How the Hundred is going to kill the T20 Blast – and it’s halfway there already
Given the glitz of the Indian Premier League (IPL) and the enormous sums pumped into the Hundred, it’s easy to forget that the more humble T20 Blast was the format’s original professional tournament.
First played in 2003, it was seen as little more than a gimmick at the time. But it effectively saved English cricket from financial implosion.
Back then, the thought of private investment flooding into the game was as likely as a ramp shot off a 90mph thunderbolt.
Now, though, the Blast occupies a very different world, as anyone at Lord’s last Sunday will have appreciated.
Middlesex and Surrey used to be one of the tournament’s most marketable fixtures, one that would regularly sell-out at the Home of Cricket.
Last weekend’s match, in contrast, attracted a crowd of around 7, 000.
Attendance figures for T20 Blast fixtures aren’t readily available. But it’s safe to assume that the record of 920,000 spectators recorded in 2019 isn’t in danger of being toppled anytime soon.
Sean Jarvis, the former CEO of Leicestershire – he left Grace Road at the end of last summer – believes that change is on the way and that sustaining both the T20 Blast and the Hundred over such a short period of time no longer represents a feasible future.
“Having two similar tournaments so close to each other is naturally going to affect one of them,” he tells The i Paper.
“I guess the question is – has the Hundred created a new audience, or has it cannibalised it? My fear is probably the latter.
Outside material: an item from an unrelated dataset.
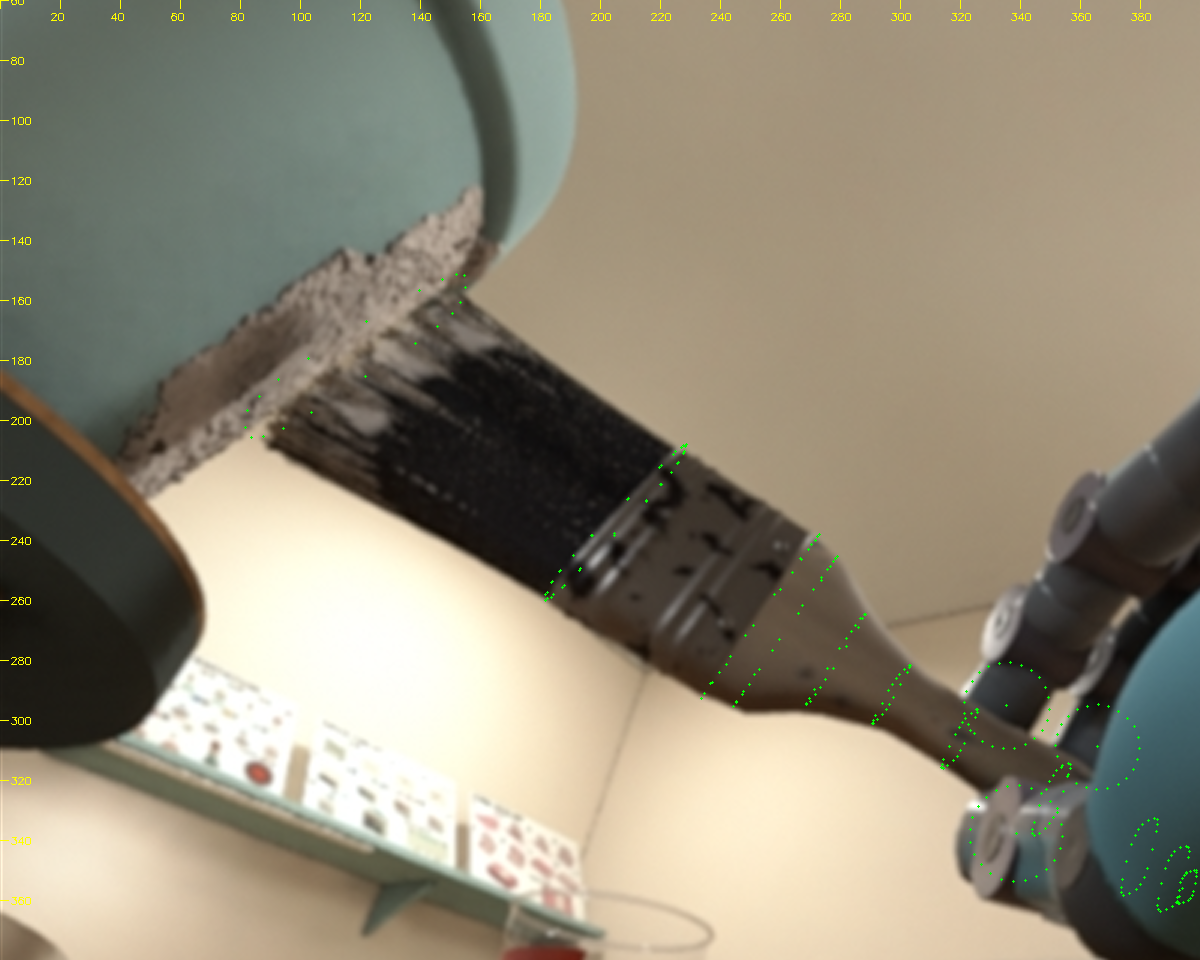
“I’ve worked in football [Jarvis was the commercial director at Huddersfield Town during their stay in the Premier League] and the Blast almost feels a bit like the EFL Trophy: you get fairly sparse crowds in the early rounds and then you get sell-outs in the semi-finals and final.
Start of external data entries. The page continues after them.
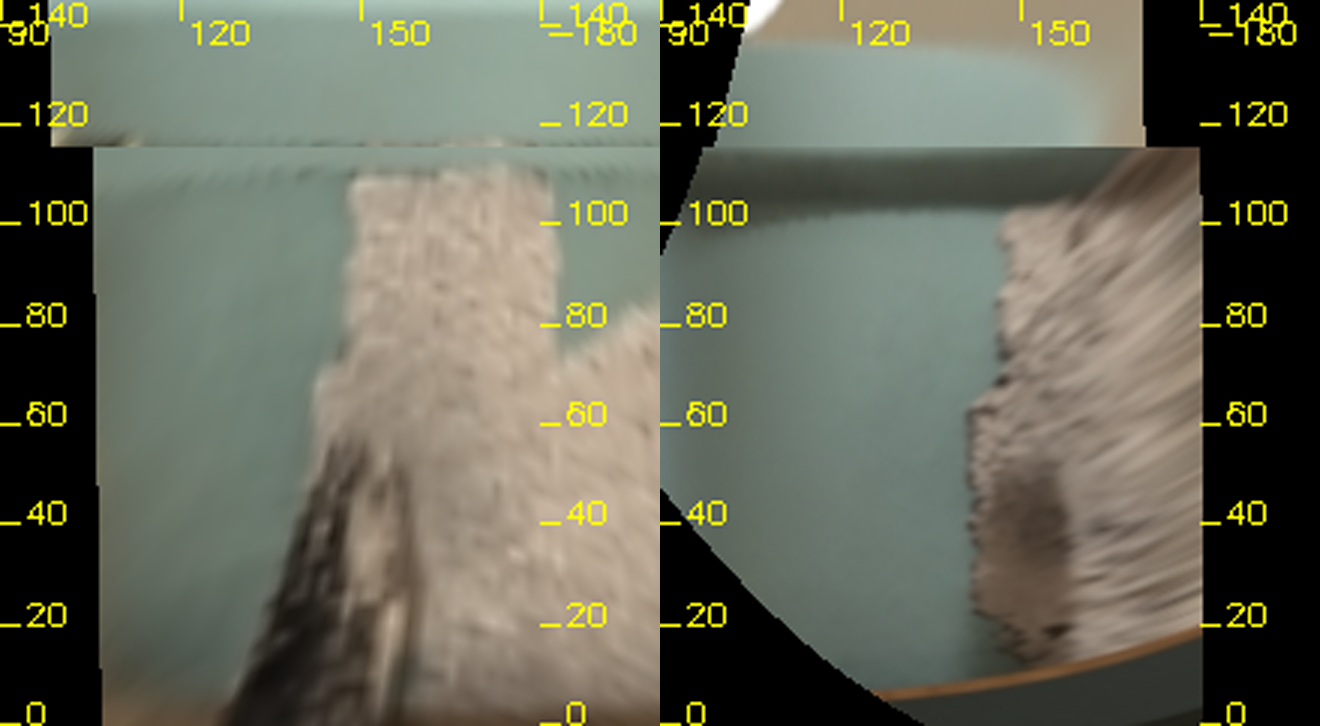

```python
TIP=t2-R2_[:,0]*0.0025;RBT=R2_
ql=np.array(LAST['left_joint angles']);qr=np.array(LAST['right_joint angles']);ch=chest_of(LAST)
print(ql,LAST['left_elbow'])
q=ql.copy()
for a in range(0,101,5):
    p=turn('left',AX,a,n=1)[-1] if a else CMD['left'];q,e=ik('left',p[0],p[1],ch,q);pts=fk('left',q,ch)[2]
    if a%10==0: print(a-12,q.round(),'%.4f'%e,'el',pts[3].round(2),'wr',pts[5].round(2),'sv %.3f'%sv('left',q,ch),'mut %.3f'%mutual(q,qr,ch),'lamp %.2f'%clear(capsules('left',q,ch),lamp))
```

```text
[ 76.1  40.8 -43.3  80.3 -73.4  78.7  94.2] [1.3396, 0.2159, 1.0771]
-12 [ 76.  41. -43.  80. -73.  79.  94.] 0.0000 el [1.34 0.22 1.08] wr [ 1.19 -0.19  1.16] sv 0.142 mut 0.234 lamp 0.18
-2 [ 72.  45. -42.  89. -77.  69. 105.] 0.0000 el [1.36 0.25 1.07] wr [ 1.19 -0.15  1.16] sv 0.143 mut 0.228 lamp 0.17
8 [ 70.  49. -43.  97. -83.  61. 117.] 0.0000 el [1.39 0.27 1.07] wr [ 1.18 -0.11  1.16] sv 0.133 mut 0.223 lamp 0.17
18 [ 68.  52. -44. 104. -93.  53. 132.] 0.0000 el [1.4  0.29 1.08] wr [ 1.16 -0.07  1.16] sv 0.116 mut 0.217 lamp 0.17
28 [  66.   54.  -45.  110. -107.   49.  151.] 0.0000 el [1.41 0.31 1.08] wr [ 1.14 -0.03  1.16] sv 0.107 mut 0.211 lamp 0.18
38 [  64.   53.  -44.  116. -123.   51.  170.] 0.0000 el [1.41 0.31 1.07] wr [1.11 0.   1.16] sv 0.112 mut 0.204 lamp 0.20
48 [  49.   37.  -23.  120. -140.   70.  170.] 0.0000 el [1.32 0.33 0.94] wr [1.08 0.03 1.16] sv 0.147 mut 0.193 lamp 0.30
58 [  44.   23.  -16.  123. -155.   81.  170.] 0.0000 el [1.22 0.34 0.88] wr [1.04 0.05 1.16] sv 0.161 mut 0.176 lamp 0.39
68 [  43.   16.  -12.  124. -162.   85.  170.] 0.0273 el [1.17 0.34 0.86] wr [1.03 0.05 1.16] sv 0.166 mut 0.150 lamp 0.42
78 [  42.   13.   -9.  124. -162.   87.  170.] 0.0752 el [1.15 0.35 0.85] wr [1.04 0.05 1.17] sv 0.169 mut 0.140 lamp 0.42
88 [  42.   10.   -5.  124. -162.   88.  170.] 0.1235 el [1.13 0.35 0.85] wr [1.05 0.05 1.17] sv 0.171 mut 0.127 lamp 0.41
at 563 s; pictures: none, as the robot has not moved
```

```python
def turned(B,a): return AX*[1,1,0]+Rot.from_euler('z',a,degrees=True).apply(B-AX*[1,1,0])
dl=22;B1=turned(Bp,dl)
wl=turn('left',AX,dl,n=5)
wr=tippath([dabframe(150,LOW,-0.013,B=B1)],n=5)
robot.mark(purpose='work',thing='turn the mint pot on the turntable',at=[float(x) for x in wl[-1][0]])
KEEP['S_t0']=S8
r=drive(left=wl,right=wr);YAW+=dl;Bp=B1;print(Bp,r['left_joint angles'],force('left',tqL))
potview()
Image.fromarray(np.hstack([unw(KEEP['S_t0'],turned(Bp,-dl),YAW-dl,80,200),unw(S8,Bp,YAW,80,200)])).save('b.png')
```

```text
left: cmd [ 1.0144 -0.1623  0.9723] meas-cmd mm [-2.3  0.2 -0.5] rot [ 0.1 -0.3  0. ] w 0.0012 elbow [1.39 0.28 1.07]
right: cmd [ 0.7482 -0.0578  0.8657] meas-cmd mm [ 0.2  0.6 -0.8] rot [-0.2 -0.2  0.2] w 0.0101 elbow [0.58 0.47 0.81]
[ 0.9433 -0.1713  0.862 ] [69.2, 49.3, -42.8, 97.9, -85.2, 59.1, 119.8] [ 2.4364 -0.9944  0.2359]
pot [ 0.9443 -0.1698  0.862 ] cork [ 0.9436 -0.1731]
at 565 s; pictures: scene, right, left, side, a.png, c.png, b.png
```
“But I think the two competitions will merge, that’s completely inevitable. It’s just a question of how quickly it happens.”
The prices charged by some counties may be having an impact on Blast attendances in more constrained economic times.
Sam Billings, Kent’s T20 skipper lambasted the £38 ticket adult price charged by Middlesex for last Friday’s match-up, labelling it “ludicrous” on social media.
He has a point but that’s not to say that every county is struggling.
Somerset, for example, sold out their first game of the competition against Hampshire at Taunton last week.
Surrey, meanwhile, consistently attracts crowds in excess of 20,000.
But with the non-Hundred counties actively involved in conversations over what their future might look like, there’s an increasing feeling that something has to give.
“The Hundred will become the short format of the English game but it will be in a T20 rather than the Hundred ball form,” says Rob Wilson, Sports Finance expert at the University Campus of Football Business (UCFB).
“You’ll then have this international competition where you’ll have teams from the Big Bash, the IPL and the South African T20, coming together to play each other: cricket’s answer to the Champions League.
“Where does this leave those counties who don’t host internationals or have an associated Hundred franchise? That’s the million dollar question, I guess.
“My feeling would be that they play in a second division of the Hundred and effectively become feeder clubs for these bigger teams.
“The ECB, meanwhile, stops funding the teams in the top tier, who should be making enough thorough the Hundred and through hosting England games to be self-sustaining, and uses that money to fund those other counties.”
That’s a realistic vision, albeit one which wouldn’t necessarily win widespread approval at Hove, Derby and a fair few places in between.
For a competition that’s only 23 years old, you could argue that the Blast has witnessed more change in its sport than the FA Cup has in its 154 year existence.
Whether it’s now a relic itself is a moot point.

There are plenty who believe that a bit of imagination and a large dollop of marketing expenditure could have turned the Blast into one of the world’s most attractive T20 leagues.
And it’s still largely popular with the players.
James Vince is the leading runscorer in the competition’s history and has returned to Hampshire again this season to lead his county.
“The Blast gives you the opportunity to play for your county and for your supporters to support the county they love,” he says.
“It’s become a bit of unique competition, it’s not franchise cricket and it has a very different feel to it.
“It’s always nice to come back here and see familiar faces. It’s still a tournament I love and I think a lot of other players would tell you the same thing.”
In cricket, though, as recent history has proved, money talks.